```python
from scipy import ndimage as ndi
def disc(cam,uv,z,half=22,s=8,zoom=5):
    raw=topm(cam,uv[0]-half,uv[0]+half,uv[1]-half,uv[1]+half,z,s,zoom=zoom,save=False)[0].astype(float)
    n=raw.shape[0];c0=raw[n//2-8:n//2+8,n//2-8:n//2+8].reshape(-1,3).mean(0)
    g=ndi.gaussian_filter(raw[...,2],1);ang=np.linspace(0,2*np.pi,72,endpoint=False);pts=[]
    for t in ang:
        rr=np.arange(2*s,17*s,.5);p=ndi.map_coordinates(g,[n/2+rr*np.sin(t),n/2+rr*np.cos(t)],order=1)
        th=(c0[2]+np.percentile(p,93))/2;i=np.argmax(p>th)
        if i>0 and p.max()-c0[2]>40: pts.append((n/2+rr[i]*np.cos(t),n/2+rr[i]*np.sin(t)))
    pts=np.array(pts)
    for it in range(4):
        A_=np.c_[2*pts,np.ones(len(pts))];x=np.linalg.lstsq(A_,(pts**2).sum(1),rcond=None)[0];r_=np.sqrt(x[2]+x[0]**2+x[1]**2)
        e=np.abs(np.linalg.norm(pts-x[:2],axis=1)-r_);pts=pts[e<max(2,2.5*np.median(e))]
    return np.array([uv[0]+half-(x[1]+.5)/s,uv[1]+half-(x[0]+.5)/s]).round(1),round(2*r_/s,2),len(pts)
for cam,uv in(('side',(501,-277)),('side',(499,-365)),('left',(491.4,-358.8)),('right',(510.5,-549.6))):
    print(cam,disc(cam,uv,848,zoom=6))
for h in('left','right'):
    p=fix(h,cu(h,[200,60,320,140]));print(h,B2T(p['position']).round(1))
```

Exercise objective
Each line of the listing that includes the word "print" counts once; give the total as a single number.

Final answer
2